【ボッシュ】電動化を加速する“核心デバイス” 第3世代SiCチップの実力

ボッシュは2026年4月22日、電気自動車の効率を高め、航続距離延長のカギとなる最新世代のSiC(炭化ケイ素)半導体を発表した。第3世代となるSiC半導体の導入を開始し、世界の自動車メーカーにサンプル供給を進めている。これにより、今後より多くの電気自動車にボッシュの最先端第3世代SiCチップが搭載されることが見込まれる。

SiC半導体が生成された円盤状のウエハ

ロバート・ボッシュGmbHのマルクス・ハイン取締役会メンバー兼ボッシュ モビリティ事業セクター統括部門長は、「SiC半導体はeモビリティの普及を牽引する重要な技術です。エネルギーの流れを制御し、効率性を最大限まで高めます。ボッシュは次世代SiC半導体の提供により、同分野における技術的リーダーシップを着実に拡大し、お客様がより高効率でパワフルな電気自動車を市場投入できるよう支援します」と述べている。また、「世界をリードするSiC半導体メーカーを目指す」としている。

ボッシュは、将来性が高く急成長が見込まれる市場において確固たるポジションを築いている。市場調査会社によると、SiCパワー半導体のグローバル市場は、主にeモビリティの普及により、2023年の23億米ドルから2029年には約92億米ドルへ成長すると予測されている。

同社は2021年に第1世代SiC半導体の生産を開始して以来、すでに世界で6000万個以上を出荷している実績を持つ。

SiCパワー半導体は、従来のシリコン半導体よりも高速かつ効率的なスイッチングが可能で、エネルギー損失の低減と出力密度を高める役割を果たしている。また、ボッシュの次世代半導体は、技術面だけでなく経済面でもメリットをもたらすことができる。

マルクス・ハインは、「ボッシュの次世代チップは従来比で約20%高性能であり、サイズも大幅に小型化されている。この小型化がコスト効率向上の鍵となり、1枚のウエハから製造できるチップ数を大幅に増やすことが可能になる」と述べている。

近年、ボッシュはSiC半導体の開発を積極的に進めるとともに、製造能力およびクリーンルーム設備を拡充してきた。
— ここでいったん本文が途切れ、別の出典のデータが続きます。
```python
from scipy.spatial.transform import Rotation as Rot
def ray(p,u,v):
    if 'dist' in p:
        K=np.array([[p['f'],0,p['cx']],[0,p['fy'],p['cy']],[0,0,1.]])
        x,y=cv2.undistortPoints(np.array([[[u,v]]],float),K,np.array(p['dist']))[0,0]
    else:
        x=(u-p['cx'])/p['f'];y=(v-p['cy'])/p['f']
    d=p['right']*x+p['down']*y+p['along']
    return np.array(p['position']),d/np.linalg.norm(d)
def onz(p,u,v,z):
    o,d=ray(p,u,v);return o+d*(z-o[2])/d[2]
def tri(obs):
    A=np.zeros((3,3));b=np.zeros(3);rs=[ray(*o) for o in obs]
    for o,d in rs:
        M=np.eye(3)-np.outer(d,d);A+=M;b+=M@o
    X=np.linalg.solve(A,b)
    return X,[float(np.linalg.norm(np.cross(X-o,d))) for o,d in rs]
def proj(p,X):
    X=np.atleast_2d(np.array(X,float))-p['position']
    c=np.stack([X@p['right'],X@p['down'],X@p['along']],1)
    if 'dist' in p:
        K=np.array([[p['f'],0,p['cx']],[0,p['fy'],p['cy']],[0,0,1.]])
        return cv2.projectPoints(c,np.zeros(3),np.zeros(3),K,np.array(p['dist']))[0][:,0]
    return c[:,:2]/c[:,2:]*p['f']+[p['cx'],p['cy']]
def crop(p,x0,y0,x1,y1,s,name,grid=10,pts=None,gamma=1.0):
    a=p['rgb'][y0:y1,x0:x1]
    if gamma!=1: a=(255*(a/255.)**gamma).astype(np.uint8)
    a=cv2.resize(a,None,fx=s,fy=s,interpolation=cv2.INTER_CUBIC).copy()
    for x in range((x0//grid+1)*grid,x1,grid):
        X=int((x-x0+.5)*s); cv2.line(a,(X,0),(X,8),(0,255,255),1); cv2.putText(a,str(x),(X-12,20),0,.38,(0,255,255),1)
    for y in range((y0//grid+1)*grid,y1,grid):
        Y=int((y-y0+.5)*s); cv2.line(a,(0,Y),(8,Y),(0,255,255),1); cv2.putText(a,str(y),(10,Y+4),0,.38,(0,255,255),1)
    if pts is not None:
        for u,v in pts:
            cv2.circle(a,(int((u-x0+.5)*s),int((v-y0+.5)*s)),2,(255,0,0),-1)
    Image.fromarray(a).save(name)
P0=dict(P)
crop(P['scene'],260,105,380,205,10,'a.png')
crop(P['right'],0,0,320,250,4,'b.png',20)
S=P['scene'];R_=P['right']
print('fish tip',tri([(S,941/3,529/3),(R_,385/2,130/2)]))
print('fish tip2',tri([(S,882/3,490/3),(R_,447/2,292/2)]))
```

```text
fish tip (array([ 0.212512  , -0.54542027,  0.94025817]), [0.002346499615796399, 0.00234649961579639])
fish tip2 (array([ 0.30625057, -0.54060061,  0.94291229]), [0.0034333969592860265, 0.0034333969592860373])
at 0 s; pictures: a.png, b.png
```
これまでに「IPCEIマイクロエレクトロニクスおよび通信技術」プログラムの一環として、半導体事業に約30億ユーロを投資している。

ボッシュは独自の製造ノウハウを活用し、チップのさらなる小型化と高性能化を目指している。その中核となるのが、1994年に確立され「ボッシュプロセス」として知られるエッチング技術だ。もともとセンサー向けに開発されたこのプロセスにより、SiC基板に高精度な垂直構造を形成することを可能にしているのだ。この構造設計が出力密度を大幅に高め、第3世代の高性能を実現する要因となっている。

ドイツ・ロイトリンゲンのウエハ製造工場では、最新の200mmウエハを用いた第3世代SiCチップの開発と製造が行なわれている。さらにボッシュは、米国カリフォルニア州ローズビルにSiC半導体製造向けの第2工場を取得し、生産体制の強化を進めている。

同社は米国工場に約19億ユーロを追加投資し、2026年内にもSiC半導体の製造・出荷を開始する予定で、まずは顧客向けサンプルとして供給される見込みだ。今後はドイツと米国の2拠点から供給を行ない、自動車業界の電動化に対応した安定的なサプライチェーン構築を目指す。また中期的には、SiCパワー半導体の生産能力を数億個規模へ拡大する計画としている。